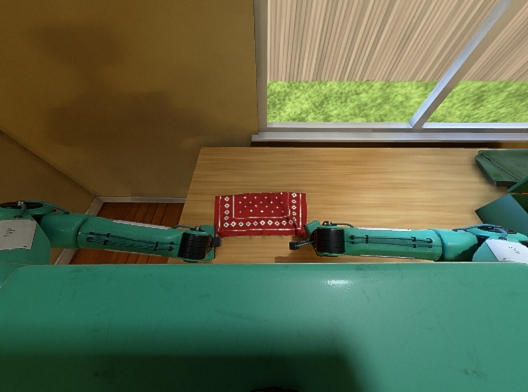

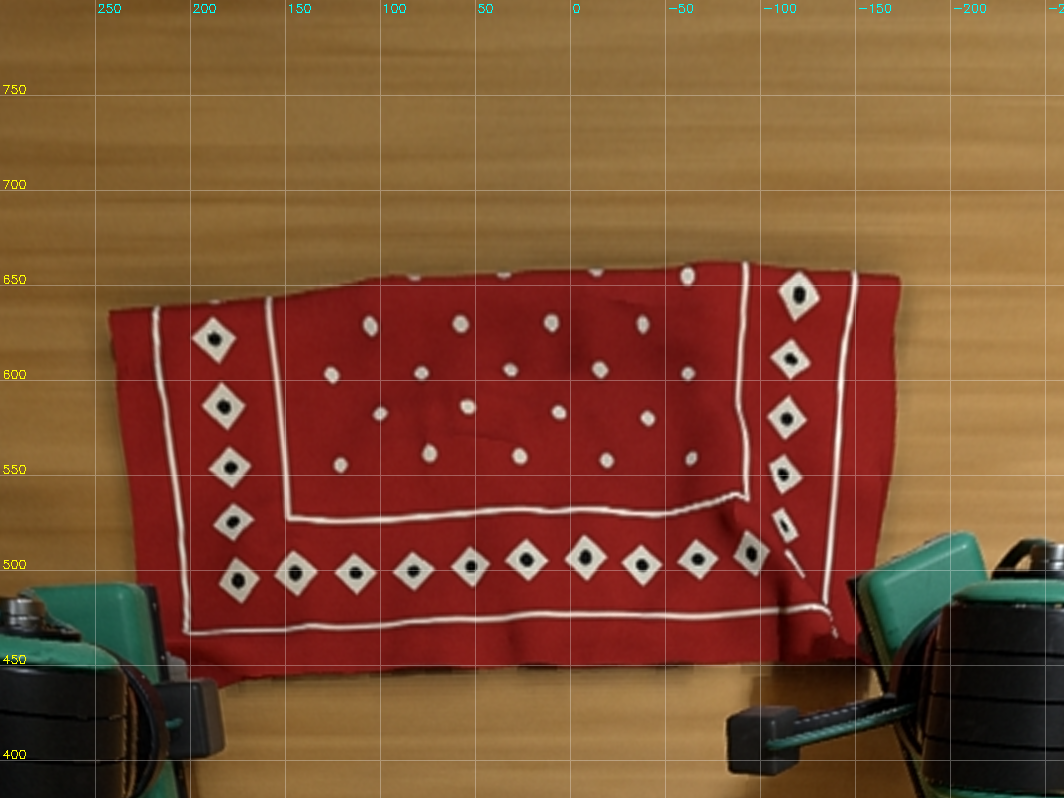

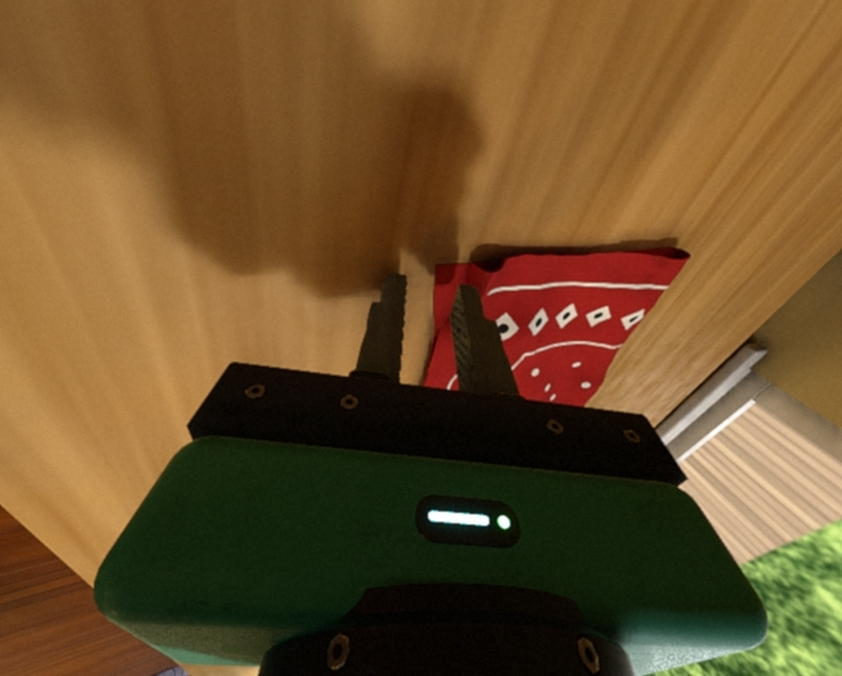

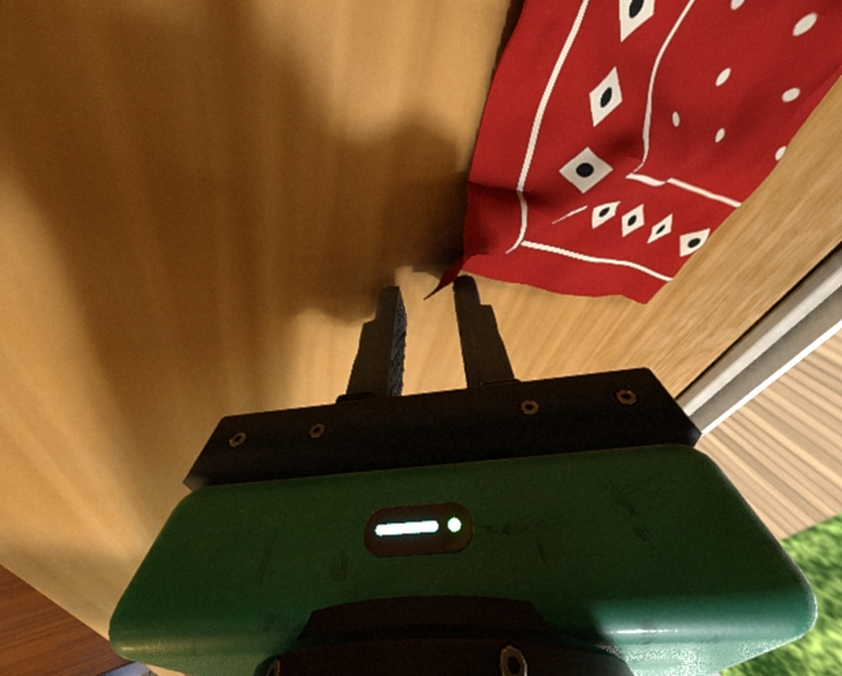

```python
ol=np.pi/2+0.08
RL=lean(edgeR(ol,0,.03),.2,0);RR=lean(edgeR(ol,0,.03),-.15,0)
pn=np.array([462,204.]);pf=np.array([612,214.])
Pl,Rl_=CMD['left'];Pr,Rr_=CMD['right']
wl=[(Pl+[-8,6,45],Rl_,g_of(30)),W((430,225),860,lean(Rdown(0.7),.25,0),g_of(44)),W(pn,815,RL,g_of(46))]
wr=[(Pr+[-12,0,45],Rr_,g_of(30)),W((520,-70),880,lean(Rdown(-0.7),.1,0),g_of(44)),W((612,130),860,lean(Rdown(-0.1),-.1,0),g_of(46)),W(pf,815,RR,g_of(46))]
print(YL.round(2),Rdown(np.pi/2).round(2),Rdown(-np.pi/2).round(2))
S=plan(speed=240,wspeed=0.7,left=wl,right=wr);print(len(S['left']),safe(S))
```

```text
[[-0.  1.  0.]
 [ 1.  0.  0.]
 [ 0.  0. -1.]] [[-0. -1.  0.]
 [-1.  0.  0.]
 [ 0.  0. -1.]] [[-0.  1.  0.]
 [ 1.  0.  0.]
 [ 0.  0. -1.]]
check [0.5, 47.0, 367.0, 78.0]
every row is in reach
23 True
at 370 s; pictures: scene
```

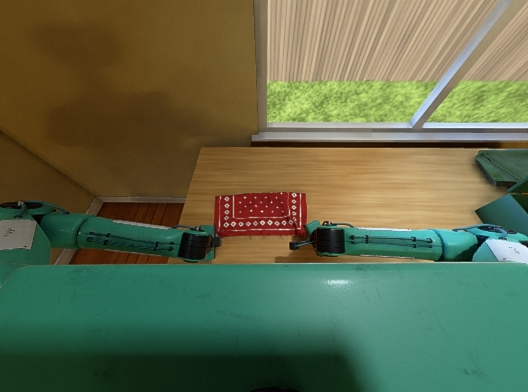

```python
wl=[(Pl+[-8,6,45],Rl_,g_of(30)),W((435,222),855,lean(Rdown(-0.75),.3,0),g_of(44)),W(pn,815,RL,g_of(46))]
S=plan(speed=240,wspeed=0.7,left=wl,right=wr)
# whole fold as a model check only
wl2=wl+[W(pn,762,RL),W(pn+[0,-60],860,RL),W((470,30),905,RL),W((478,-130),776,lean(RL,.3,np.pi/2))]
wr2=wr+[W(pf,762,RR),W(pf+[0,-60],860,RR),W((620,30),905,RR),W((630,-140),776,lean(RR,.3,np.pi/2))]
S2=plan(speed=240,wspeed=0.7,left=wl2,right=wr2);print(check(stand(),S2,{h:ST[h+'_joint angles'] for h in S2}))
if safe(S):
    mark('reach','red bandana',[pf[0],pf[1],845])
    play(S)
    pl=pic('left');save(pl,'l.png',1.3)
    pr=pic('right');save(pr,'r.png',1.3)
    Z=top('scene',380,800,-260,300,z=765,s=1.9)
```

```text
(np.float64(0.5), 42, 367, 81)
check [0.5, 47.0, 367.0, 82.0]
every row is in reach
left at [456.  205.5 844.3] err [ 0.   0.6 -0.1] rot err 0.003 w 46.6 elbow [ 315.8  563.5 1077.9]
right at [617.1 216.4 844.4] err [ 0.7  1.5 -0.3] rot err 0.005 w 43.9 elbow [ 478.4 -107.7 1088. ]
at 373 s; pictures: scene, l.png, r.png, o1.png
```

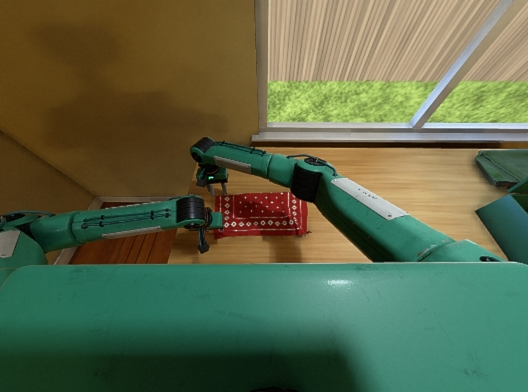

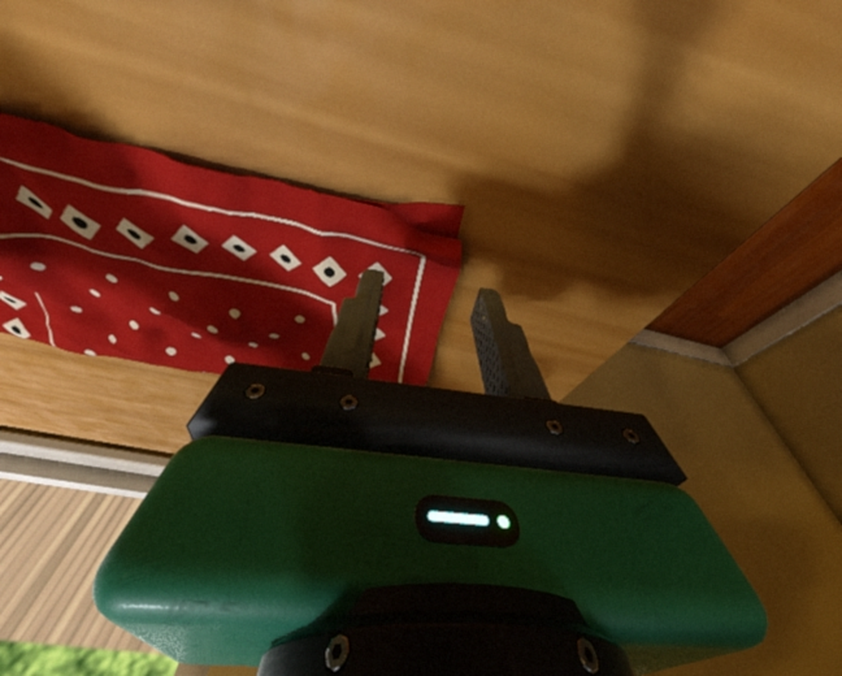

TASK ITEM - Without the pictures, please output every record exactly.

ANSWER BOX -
```python
ol=np.pi/2+0.08
RL=lean(edgeR(ol,0,.03),.2,0);RR=lean(edgeR(ol,0,.03),-.15,0)
pn=np.array([462,204.]);pf=np.array([612,214.])
Pl,Rl_=CMD['left'];Pr,Rr_=CMD['right']
wl=[(Pl+[-8,6,45],Rl_,g_of(30)),W((430,225),860,lean(Rdown(0.7),.25,0),g_of(44)),W(pn,815,RL,g_of(46))]
wr=[(Pr+[-12,0,45],Rr_,g_of(30)),W((520,-70),880,lean(Rdown(-0.7),.1,0),g_of(44)),W((612,130),860,lean(Rdown(-0.1),-.1,0),g_of(46)),W(pf,815,RR,g_of(46))]
print(YL.round(2),Rdown(np.pi/2).round(2),Rdown(-np.pi/2).round(2))
S=plan(speed=240,wspeed=0.7,left=wl,right=wr);print(len(S['left']),safe(S))
```

```text
[[-0.  1.  0.]
 [ 1.  0.  0.]
 [ 0.  0. -1.]] [[-0. -1.  0.]
 [-1.  0.  0.]
 [ 0.  0. -1.]] [[-0.  1.  0.]
 [ 1.  0.  0.]
 [ 0.  0. -1.]]
check [0.5, 47.0, 367.0, 78.0]
every row is in reach
23 True
at 370 s; pictures: scene
```


```python
wl=[(Pl+[-8,6,45],Rl_,g_of(30)),W((435,222),855,lean(Rdown(-0.75),.3,0),g_of(44)),W(pn,815,RL,g_of(46))]
S=plan(speed=240,wspeed=0.7,left=wl,right=wr)
# whole fold as a model check only
wl2=wl+[W(pn,762,RL),W(pn+[0,-60],860,RL),W((470,30),905,RL),W((478,-130),776,lean(RL,.3,np.pi/2))]
wr2=wr+[W(pf,762,RR),W(pf+[0,-60],860,RR),W((620,30),905,RR),W((630,-140),776,lean(RR,.3,np.pi/2))]
S2=plan(speed=240,wspeed=0.7,left=wl2,right=wr2);print(check(stand(),S2,{h:ST[h+'_joint angles'] for h in S2}))
if safe(S):
    mark('reach','red bandana',[pf[0],pf[1],845])
    play(S)
    pl=pic('left');save(pl,'l.png',1.3)
    pr=pic('right');save(pr,'r.png',1.3)
    Z=top('scene',380,800,-260,300,z=765,s=1.9)
```

```text
(np.float64(0.5), 42, 367, 81)
check [0.5, 47.0, 367.0, 82.0]
every row is in reach
left at [456.  205.5 844.3] err [ 0.   0.6 -0.1] rot err 0.003 w 46.6 elbow [ 315.8  563.5 1077.9]
right at [617.1 216.4 844.4] err [ 0.7  1.5 -0.3] rot err 0.005 w 43.9 elbow [ 478.4 -107.7 1088. ]
at 373 s; pictures: scene, l.png, r.png, o1.png
```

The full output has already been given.